UPDATE: September 1st.
First of all, thanks to all of our wonderful friends who have emailed their concerns and love. We have received offers to come stay in Minnesota, Wisconsin, Pennsylvania, Georgia, Michigan, Texas, California, Hawaii, and even Germany. We're still living without power in Jackson, but at least we finally have running water. We have accounted for many of our friends, but are still waiting for word on others. Nola.com has a been a great resource for locating people and getting information. Someone posted a satelite image of the city from yesterday and it seemed to confirm some good news: our neighborhood, the Bywater appears to be one of the few places in the city that is actually NOT under water. The street in front of our house seems to be dry. My studio, located in the 1000 block of Desire Street seems to have some water, but not substantial enough to represent a total loss. And even better: I keep most of my important negatives an papers in a safe deposit box at the Whitney Bank on the corner of Poydras and Camp Streets. The two boxes I have are about 5 1/2 feet off the ground. Based on the satelite images, this intersection is dry too. Now that's not to say that there wasn't water in the streets during the storm, or that the roof of with either of my houses wasn't blown off, or that the looters won't break in and ravage the place, but it is a glimmer of hope, for me, in a situation that has become almost unimaginable. On the other hand, who knows when we'll be able to return to check. The mayor has declared that it will be 12-16 weeks before residents can return. It will take years for New Orleans to recover. But recover we must. If anyone wants to send care packages, especially for Uma Rae, the address here is:
c/o JoAnne Prichard Morris
Jackson, MS 39202
Thanks again for your love and support. Keep those emails coming.
UPDATE: September 7th.
The emails continue to roll in from all around the world. The care packages have just begun to arrive (seven boxes today): clothes, toys, bears, and even Macadamia nuts (Thanks Hilary!). We're amazed by your generosity and support. At the same time we realize that there are people who have been hit far worse by this catastrophe. Anything you have sent that we can not use will be donated to the local relief effort.

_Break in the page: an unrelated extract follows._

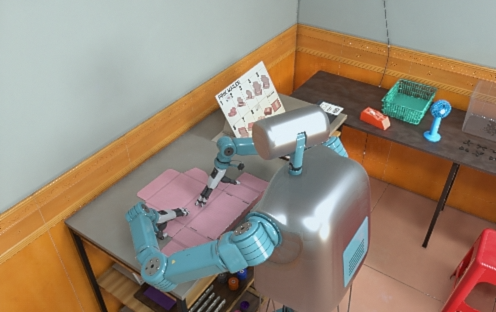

New satellite images continue to confirm that the Bywater is largely dry. In the more detailed pictures we can actually see our house. Except for a small discoloration on the roof, which may or may not be significant, everything seems largely intact. Nevertheless, it has been a tough week as we grasp the enormity of what has happened. We have finally accounted for almost all of our missing friends. We've moved into a garage apartment temporarily, and may put Uma Rae into Montessori school in the mornings. David Rae made two trips to the Mississippi Gulf Coast to cover the damage. I went to Biloxi and Gulfport on one trip and to Bay St. Louis and Waveland over the weekend. The landscape is devastated. Waveland is simply gone. I will post some pictures soon, but look for my byline in Thursday's New York Times, in the Home Section.

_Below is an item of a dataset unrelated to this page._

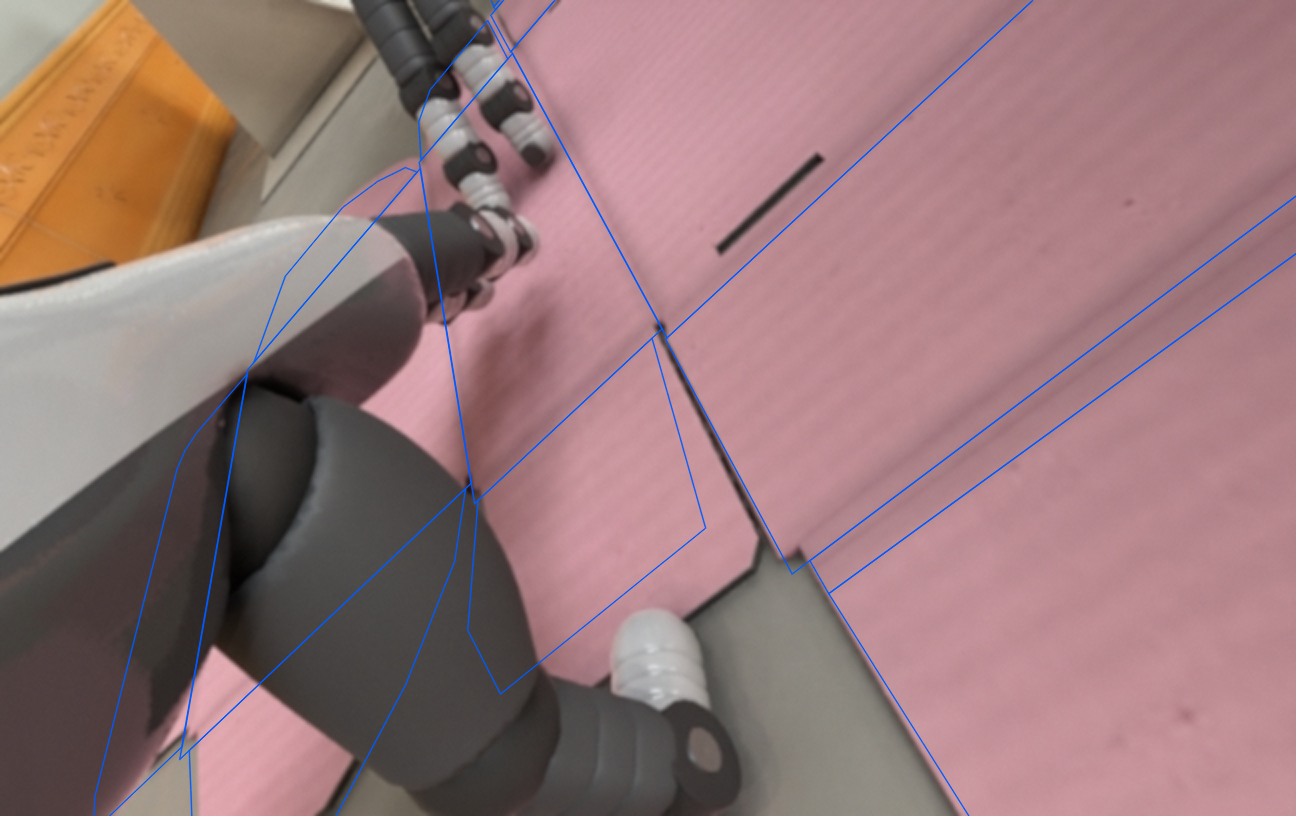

David Rae has been contemplating a trip back into New Orleans all week. Our friend David Blumenfeld flew in from Israel last week. He and I did some work together over the weekend, and he drove into the city today. He called a while ago and said the entire scene is surreal. With the mayor of New Orleans ordering the force evacuation of the city, the situation can only get stranger. Stay tuned.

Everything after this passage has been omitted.